The Story
Why it exists.
The beginning
Elixir de Rose was conceived as a study in what rose can be when given full rein. ID Parfums turned inward here, not to a place, but to the flower itself. The name says everything: an elixir implies concentration, distillation, the essence pulled out and held up to the light. Moroccan rose absolute and Turkish rose were chosen for their complementary qualities, each bringing a distinct expression of the same flower. Together, they create something neither could achieve alone. The result is a rose that feels complete and layered, the warmth of one variety balanced by the freshness of another, as if the flower is being experienced from multiple angles at once.

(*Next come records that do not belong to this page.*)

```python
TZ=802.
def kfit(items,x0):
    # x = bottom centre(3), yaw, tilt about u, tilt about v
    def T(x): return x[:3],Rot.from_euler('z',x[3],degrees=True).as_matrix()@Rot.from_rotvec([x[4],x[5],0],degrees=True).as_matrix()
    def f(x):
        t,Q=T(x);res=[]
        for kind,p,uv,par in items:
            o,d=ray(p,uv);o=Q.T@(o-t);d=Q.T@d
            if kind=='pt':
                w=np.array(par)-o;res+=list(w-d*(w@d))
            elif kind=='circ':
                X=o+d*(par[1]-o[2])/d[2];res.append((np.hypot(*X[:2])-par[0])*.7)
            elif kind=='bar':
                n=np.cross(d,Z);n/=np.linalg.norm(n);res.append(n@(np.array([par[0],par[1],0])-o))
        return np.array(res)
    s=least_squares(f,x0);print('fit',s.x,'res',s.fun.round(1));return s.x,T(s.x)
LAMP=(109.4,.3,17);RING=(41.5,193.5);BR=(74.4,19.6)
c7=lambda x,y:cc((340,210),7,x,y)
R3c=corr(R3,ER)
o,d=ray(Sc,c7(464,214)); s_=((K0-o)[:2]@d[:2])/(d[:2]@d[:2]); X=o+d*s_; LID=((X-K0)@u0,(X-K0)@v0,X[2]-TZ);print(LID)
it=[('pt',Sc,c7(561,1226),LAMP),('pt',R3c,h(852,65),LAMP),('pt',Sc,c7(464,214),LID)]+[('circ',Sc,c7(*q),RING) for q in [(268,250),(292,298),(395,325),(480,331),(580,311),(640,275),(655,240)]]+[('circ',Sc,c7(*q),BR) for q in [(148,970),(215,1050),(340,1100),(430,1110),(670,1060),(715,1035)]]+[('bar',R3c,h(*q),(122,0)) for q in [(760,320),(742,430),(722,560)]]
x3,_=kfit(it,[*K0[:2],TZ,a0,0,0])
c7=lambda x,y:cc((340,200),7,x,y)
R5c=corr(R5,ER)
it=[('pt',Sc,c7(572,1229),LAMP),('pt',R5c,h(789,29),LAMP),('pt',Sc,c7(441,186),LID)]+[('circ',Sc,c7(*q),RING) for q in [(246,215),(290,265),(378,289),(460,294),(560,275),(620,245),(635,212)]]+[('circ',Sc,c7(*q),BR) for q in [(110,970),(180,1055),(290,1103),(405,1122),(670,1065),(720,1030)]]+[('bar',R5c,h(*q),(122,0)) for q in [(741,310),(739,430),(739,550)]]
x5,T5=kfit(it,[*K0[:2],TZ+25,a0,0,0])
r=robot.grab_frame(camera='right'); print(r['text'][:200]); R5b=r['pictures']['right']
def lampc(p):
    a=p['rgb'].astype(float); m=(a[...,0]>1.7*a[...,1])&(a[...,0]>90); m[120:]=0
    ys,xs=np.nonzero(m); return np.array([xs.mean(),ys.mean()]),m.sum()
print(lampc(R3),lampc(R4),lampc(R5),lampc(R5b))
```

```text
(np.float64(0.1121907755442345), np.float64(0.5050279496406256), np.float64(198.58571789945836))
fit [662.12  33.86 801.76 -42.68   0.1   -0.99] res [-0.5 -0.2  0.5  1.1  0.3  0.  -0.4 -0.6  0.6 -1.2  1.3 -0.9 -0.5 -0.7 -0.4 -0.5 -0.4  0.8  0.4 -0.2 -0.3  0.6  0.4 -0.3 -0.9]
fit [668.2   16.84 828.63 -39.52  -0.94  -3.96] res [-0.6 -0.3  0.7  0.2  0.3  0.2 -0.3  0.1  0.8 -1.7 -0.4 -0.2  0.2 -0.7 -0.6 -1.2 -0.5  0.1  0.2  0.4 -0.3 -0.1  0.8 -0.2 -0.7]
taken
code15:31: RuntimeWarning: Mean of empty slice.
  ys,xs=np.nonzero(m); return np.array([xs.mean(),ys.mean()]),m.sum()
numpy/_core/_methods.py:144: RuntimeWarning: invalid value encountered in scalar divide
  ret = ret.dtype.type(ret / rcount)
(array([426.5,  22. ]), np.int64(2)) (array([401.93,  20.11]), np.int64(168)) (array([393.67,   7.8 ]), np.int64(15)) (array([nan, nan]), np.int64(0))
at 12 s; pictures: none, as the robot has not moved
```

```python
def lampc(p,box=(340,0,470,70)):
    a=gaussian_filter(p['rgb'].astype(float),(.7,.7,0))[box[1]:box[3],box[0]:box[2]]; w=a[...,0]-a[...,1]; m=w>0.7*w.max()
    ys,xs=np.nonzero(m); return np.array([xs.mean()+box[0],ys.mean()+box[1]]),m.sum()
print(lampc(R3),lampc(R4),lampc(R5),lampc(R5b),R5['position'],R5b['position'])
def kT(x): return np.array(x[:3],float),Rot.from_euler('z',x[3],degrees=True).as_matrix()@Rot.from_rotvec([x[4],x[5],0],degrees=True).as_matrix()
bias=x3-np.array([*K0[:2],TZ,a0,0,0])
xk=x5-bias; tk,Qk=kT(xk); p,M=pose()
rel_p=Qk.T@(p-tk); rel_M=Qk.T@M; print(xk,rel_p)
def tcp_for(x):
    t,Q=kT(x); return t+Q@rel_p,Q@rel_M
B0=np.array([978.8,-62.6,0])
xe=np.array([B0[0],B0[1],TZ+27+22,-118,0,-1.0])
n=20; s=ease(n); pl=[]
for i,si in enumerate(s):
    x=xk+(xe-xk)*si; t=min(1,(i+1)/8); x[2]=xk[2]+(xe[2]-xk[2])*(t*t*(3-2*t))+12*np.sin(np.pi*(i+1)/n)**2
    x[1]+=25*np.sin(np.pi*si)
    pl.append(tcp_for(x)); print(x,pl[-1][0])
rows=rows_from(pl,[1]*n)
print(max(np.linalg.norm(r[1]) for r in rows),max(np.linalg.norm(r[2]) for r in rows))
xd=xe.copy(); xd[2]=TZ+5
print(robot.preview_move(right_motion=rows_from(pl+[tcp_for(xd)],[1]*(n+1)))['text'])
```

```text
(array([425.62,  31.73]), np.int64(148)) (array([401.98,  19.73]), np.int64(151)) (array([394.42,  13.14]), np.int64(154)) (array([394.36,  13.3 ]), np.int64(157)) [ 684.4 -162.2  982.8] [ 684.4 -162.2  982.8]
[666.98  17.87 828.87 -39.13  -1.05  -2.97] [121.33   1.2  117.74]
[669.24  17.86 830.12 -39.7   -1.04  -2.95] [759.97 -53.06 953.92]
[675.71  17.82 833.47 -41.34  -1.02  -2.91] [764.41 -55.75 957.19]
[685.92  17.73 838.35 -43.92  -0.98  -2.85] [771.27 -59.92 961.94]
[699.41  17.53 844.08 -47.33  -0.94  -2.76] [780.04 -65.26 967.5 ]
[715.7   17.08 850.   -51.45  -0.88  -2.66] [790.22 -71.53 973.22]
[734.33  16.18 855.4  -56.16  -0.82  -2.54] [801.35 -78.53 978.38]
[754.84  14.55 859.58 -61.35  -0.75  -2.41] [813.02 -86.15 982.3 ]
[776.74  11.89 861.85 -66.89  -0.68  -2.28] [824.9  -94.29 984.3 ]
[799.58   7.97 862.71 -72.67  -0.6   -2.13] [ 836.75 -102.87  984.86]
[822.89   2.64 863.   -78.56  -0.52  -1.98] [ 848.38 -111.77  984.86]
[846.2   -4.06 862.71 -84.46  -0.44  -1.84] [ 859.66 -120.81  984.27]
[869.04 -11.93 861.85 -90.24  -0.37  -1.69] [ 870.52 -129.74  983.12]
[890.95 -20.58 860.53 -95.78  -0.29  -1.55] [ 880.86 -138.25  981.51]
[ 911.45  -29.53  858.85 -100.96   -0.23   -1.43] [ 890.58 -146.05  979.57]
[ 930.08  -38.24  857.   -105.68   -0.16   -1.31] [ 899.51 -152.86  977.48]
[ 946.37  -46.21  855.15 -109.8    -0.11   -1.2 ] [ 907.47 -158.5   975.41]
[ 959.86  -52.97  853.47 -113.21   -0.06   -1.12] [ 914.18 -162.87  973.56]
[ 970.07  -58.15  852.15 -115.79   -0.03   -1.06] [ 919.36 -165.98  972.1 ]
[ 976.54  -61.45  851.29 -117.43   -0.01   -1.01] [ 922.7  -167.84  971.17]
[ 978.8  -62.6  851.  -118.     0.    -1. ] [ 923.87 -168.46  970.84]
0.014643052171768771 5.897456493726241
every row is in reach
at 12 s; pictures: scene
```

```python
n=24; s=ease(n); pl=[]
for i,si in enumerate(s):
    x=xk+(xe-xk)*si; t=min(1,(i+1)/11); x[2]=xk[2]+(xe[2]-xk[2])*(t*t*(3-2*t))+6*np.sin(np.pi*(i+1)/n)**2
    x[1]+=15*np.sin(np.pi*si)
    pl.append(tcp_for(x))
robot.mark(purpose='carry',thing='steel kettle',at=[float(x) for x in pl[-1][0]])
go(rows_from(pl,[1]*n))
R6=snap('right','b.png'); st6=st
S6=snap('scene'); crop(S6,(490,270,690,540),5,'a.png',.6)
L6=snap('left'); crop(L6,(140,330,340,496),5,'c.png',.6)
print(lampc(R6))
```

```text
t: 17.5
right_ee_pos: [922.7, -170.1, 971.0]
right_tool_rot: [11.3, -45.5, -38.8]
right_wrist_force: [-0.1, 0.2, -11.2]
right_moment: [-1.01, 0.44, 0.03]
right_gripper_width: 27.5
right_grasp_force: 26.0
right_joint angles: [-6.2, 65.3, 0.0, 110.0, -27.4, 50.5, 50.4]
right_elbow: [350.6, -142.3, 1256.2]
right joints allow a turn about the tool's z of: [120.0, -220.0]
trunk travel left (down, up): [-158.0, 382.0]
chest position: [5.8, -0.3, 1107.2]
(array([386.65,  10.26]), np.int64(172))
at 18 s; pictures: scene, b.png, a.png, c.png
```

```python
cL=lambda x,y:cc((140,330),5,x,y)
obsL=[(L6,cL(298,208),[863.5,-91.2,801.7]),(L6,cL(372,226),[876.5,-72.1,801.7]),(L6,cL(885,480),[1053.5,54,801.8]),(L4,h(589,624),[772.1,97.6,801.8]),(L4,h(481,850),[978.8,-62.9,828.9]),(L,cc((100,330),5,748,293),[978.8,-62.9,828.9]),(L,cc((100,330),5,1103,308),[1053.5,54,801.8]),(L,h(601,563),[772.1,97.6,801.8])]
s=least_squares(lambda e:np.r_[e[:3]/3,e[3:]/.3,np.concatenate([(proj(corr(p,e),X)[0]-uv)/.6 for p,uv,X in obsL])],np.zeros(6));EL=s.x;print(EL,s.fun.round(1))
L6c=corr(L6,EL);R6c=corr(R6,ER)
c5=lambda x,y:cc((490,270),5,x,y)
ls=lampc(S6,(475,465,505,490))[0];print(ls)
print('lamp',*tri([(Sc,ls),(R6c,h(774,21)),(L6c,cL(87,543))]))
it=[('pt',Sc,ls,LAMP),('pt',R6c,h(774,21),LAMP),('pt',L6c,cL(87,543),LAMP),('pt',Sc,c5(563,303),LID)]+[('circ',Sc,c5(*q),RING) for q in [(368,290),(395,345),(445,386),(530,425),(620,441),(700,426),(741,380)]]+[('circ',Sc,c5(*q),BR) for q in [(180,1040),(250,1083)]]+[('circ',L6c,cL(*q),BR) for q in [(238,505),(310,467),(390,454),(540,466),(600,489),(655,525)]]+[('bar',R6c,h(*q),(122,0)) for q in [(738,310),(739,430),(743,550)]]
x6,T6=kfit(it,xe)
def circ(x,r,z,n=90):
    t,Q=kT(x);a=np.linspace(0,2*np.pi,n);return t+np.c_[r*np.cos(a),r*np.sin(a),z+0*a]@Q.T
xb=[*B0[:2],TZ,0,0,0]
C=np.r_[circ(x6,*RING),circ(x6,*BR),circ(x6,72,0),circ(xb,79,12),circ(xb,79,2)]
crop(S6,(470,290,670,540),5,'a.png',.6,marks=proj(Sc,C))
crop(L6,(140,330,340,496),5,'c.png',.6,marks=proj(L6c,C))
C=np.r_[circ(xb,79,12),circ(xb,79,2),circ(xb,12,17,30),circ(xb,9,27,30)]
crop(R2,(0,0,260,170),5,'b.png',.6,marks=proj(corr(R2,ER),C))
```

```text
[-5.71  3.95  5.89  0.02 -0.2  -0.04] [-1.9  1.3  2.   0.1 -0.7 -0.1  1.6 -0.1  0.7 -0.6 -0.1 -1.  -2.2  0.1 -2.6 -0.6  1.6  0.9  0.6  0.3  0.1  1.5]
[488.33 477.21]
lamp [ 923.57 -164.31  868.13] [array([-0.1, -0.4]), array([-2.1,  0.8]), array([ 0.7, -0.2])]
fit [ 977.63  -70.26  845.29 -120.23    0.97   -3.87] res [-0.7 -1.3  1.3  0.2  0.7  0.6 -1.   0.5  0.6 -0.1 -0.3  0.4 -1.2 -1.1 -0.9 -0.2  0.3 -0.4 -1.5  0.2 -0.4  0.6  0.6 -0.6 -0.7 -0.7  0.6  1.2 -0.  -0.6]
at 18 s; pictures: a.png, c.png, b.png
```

The genius is in the pairing. Moroccan rose absolute brings body and warmth, the petals at midday, heavy with fragrance. Turkish rose brings sharpness, a green stem-like quality that keeps the sweetness from overwhelming. On their own, both are beautiful. Together, they create a rose that breathes: soft, then crisp, then soft again. The blonde woods base doesn't compete with the roses, instead it provides a gentle foundation that holds everything in place. The scent stays close to the skin, intimate rather than announced, as if the fragrance has found its natural resting place.
The evolution
The bergamot opens bright and brief, a citrus flash that disappears before you've fully registered it. Then the roses arrive. For the first hour, Moroccan rose dominates, warm, full, the scent of petals and heat. As time passes, Turkish rose emerges, adding a cooler edge that shifts the character without changing the overall feel. The two roses layer and overlap, trading dominance in a conversation only your skin can hear. The drydown reveals blonde woods, soft, clean, barely there. The fragrance settles into a quiet whisper that lingers gently on the skin, subtle and refined, the kind of scent that rewards closeness.
Cultural impact
Elixir de Rose occupies a quieter corner of the rose fragrance landscape. It appeals to someone who knows what they want from a rose and wants it done with care. The dual-rose construction, Moroccan and Turkish, creates a more complex character than single-variety rose fragrances. The combination offers both depth and brightness, warmth and freshness, making the scent feel neither one thing nor the other, but something richer than either could be alone.